Now that everything is in decimal form, we can easily compare these numbers to determine which is closest to 0.278.

Decimal Comparison

Comparing decimals is straightforward. Look at each digit from left to right to determine which number is larger or smaller.
Let's say we want to compare 0.278 to the other decimal forms we converted:

• 0.278 vs. 0.0 - 0.278 is clearly larger.
• 0.278 vs. 0.25 - 0.278 is slightly larger.
• 0.278 vs. 0.333 - 0.278 is smaller.
• 0.278 vs. 0.5 - 0.278 is smaller.
• 0.278 vs. 0.667 - 0.278 is smaller.
• 0.278 vs. 0.75 - 0.278 is smaller.
• 0.278 vs. 1.0 - 0.278 is smaller.

From this comparison, we can see that 0.278 is closest to 0.25 since 0.278 is greater than 0.25 but still much closer to it than to any of the larger numbers.

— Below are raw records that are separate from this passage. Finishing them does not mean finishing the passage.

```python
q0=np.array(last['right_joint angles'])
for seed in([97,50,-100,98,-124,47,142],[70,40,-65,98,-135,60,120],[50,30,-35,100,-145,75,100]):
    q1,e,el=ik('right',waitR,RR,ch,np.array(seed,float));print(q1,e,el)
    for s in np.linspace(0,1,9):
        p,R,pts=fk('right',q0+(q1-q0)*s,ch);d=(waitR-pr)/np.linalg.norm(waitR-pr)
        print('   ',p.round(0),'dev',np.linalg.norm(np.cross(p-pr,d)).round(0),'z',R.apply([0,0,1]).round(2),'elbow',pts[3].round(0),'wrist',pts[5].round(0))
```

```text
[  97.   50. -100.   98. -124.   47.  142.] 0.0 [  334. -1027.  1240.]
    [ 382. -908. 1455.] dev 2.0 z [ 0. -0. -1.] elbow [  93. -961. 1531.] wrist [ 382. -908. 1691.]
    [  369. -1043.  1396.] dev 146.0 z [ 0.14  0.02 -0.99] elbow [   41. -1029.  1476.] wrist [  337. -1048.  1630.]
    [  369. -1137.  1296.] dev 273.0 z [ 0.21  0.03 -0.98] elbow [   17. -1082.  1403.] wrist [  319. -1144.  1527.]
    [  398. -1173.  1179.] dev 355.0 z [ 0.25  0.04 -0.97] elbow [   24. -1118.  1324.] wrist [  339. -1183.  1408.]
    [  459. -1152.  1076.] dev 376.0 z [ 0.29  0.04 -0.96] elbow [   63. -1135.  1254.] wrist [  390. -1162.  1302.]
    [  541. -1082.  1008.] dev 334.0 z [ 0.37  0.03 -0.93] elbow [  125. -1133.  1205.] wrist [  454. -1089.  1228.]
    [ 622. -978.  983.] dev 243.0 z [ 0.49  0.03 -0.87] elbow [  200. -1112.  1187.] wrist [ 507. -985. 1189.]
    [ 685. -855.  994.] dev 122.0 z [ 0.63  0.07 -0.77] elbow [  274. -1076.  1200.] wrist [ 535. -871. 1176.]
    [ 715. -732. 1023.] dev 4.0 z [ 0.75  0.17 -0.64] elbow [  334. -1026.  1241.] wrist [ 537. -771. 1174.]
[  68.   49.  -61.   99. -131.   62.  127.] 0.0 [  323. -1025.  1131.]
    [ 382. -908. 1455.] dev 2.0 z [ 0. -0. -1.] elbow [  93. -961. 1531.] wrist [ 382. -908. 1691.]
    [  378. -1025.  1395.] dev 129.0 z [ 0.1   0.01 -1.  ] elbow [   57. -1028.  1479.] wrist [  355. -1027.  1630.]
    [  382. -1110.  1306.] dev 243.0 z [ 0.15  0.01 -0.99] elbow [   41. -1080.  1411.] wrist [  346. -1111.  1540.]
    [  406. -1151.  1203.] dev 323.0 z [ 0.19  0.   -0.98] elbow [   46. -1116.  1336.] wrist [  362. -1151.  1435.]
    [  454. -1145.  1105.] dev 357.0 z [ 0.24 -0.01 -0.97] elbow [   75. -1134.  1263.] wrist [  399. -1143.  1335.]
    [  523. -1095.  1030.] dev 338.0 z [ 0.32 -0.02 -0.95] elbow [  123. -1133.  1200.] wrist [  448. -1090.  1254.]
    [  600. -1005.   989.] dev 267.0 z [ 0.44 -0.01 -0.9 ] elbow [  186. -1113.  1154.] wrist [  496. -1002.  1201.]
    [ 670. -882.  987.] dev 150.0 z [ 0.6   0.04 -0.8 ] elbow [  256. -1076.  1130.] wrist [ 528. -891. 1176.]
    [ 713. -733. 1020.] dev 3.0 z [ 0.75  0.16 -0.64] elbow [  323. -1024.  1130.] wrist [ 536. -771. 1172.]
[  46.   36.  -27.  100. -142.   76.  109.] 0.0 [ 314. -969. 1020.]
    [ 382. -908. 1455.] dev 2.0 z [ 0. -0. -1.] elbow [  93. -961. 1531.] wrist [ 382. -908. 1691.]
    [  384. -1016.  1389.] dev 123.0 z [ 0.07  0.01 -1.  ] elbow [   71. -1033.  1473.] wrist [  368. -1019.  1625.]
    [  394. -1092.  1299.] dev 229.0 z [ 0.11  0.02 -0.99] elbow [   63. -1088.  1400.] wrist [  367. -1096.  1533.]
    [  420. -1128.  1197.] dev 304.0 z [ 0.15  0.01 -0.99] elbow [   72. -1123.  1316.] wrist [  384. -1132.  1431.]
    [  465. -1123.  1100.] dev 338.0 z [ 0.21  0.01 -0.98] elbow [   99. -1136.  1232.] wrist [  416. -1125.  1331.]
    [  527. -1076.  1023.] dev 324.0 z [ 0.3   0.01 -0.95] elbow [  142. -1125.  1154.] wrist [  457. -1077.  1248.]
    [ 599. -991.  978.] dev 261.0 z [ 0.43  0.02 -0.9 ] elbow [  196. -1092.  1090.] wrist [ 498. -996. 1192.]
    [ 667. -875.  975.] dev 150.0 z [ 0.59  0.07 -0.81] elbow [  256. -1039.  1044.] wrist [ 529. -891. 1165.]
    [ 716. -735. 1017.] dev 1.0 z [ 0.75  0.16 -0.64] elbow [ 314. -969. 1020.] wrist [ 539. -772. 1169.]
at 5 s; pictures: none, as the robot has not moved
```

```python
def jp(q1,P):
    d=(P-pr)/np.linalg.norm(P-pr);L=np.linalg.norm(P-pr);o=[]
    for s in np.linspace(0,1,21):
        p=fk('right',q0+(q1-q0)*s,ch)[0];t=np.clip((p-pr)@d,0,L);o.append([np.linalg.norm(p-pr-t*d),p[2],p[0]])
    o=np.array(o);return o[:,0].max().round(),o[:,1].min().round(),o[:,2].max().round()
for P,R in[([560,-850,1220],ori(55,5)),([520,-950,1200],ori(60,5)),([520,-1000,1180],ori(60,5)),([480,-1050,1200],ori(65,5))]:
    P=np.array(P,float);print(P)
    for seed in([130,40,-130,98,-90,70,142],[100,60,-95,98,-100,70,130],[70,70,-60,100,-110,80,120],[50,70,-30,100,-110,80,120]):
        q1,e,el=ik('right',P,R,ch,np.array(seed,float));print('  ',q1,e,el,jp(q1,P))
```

Approximation of Fractions

Approximating fractions involves finding a close, but simpler, fraction form that is easier to understand. This is helpful when you need to quickly determine the value of a fraction in comparison to others.
For our example, \(\frac{5}{18}\) can be approximated by comparing its decimal form 0.278 with common fractions.
You notice that 0.278 is closest to 0.25 (\(\frac{1}{4}\)) among the given fractions. This approximation helps us to understand that \(\frac{5}{18}\) is just a bit less than \(\frac{1}{3}\), but closer to one-fourth.
By converting fractions to decimals and then comparing these decimals, you can determine which fractions they are closest to, aiding in quick approximations and understanding of their values.